He is also Absolute and Supreme Personality playing in the universe and as the universe; in the universe He appears to be its Soul and Lord, as the universe He appears to be the motion or process of the Will of the Lord and to become all the subjective and objective results of the motion. All the states of the Brahman, the transcendent, the continent, the universal, the individual are informed and sustained by the divine Personality. He is both the Existent and the state of existence. We call the state of existence the Impersonal Brahman, the Existent the Personal Brahman. There is no difference between them except to the play of our consciousness; for every impersonal state depends upon a manifest or secret Personality and can reveal the Personality which it holds and veils, and every Personality attaches to itself and can plunge itself into an impersonal existence. This they can do because Personality and Impersonality are merely different states of self-consciousness in our Absolute Being.

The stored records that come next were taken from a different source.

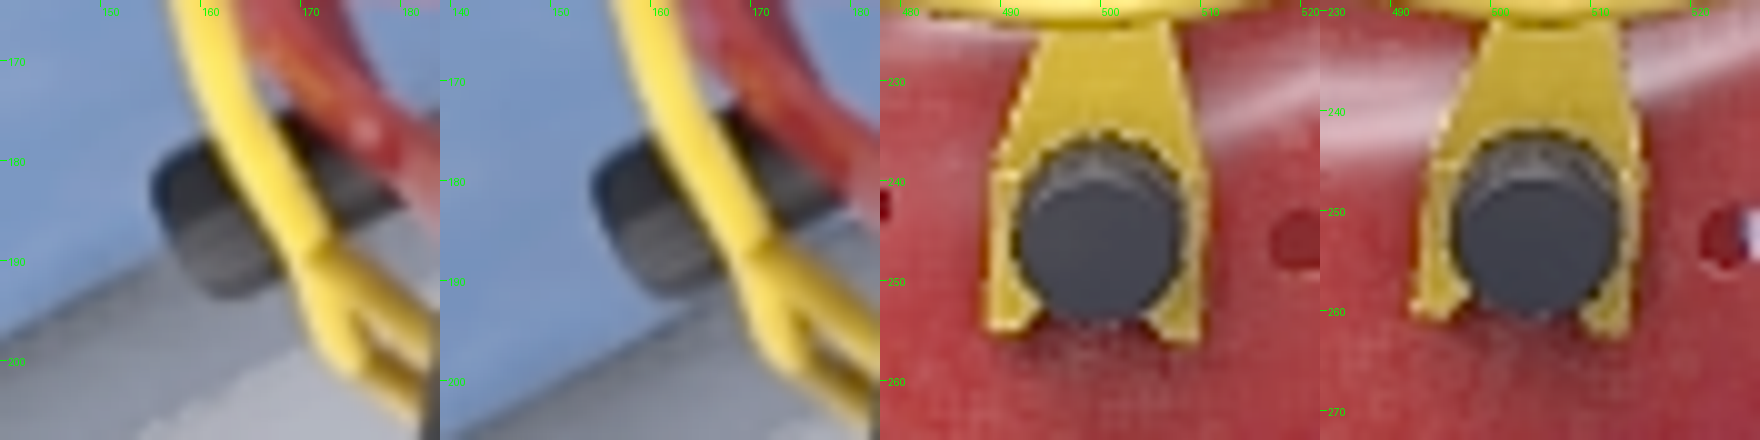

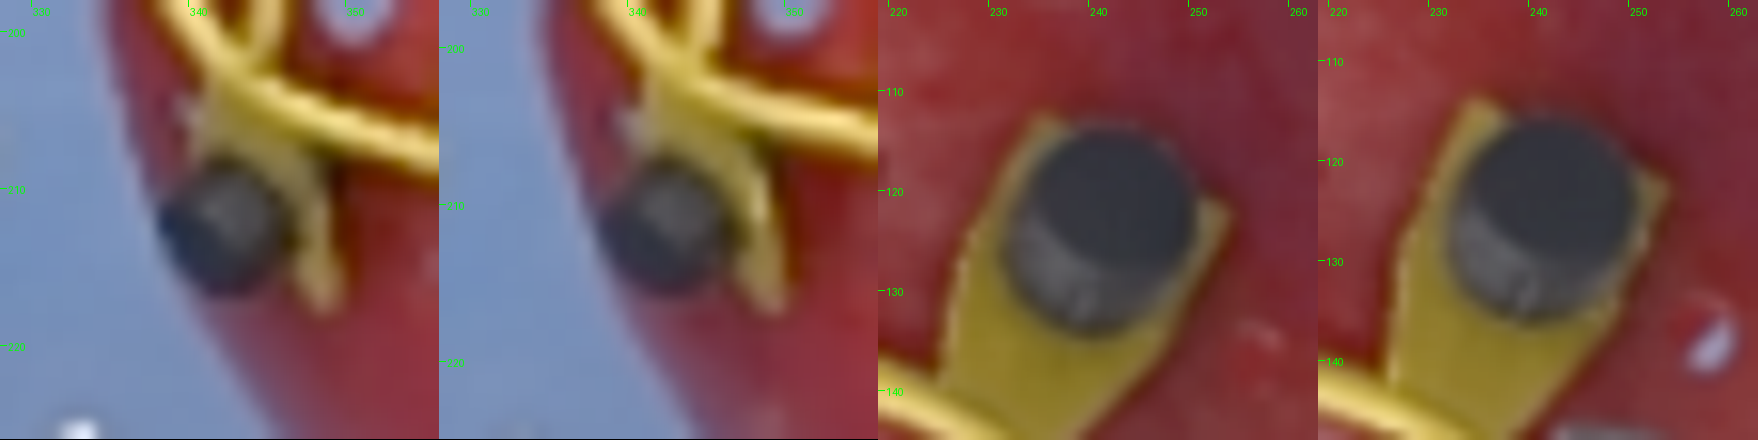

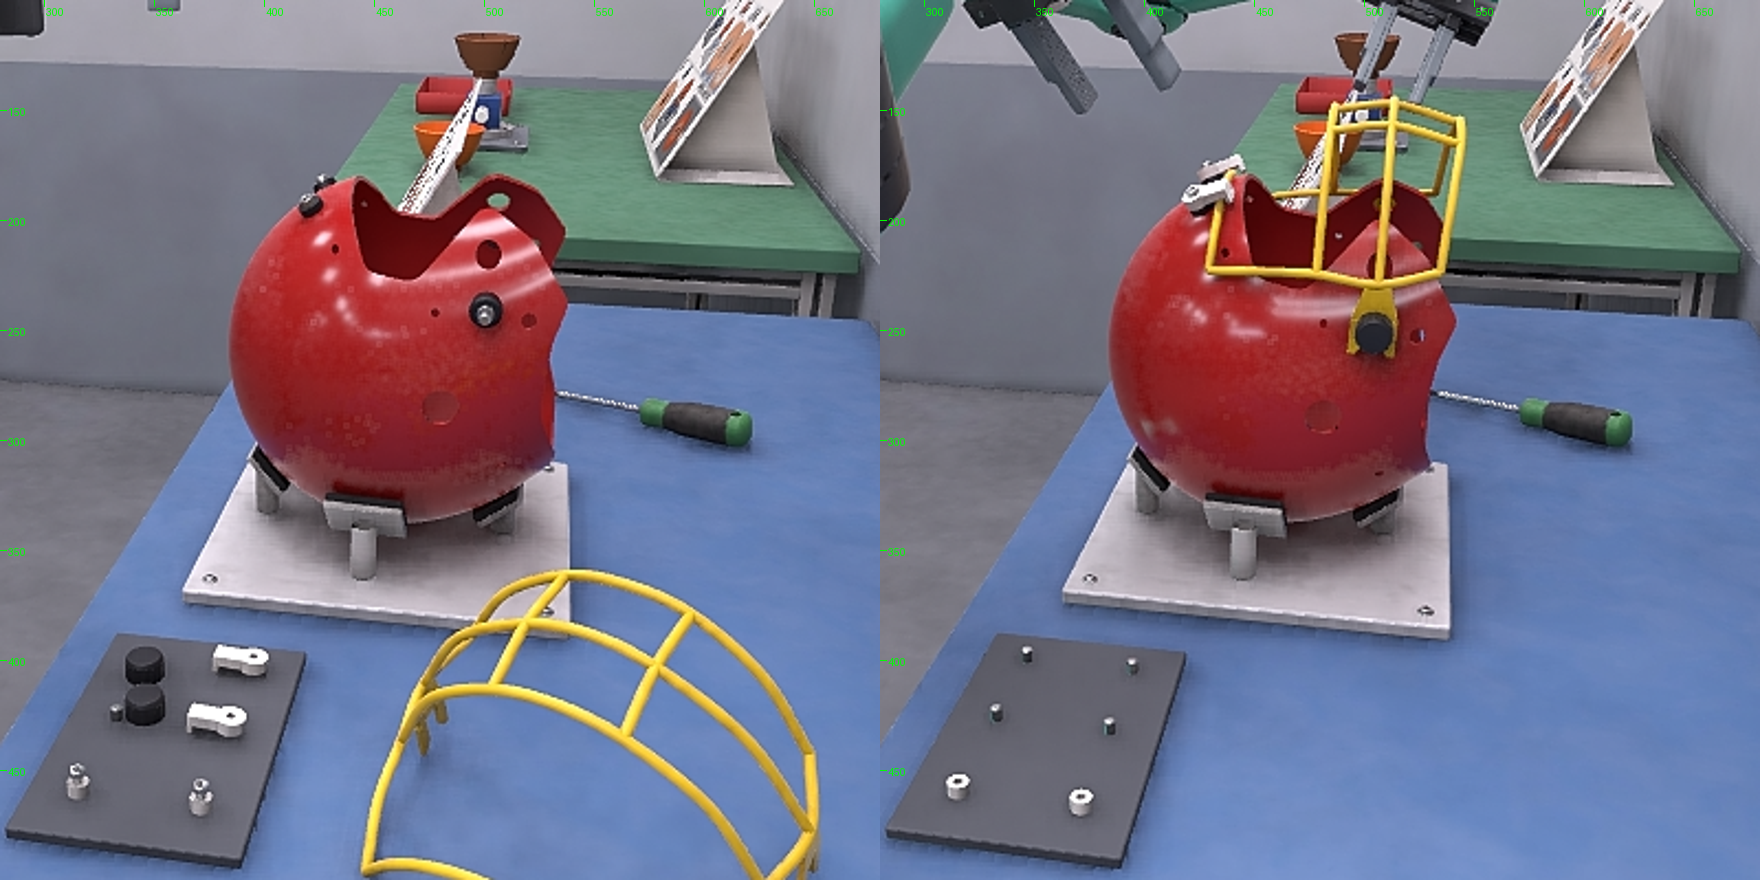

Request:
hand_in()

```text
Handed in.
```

Philosophies and religions dispute about the priority of different aspects of God and different Yogins, Rishis and Saints have preferred this or that philosophy or religion. Our business is not to dispute about any of them, but to realise and become all of them, not to follow after any aspect to the exclusion of the rest, but to embrace God in all His aspects and beyond aspect.

God descending into world in various forms has consummated on this earth the mental and bodily form which we call humanity.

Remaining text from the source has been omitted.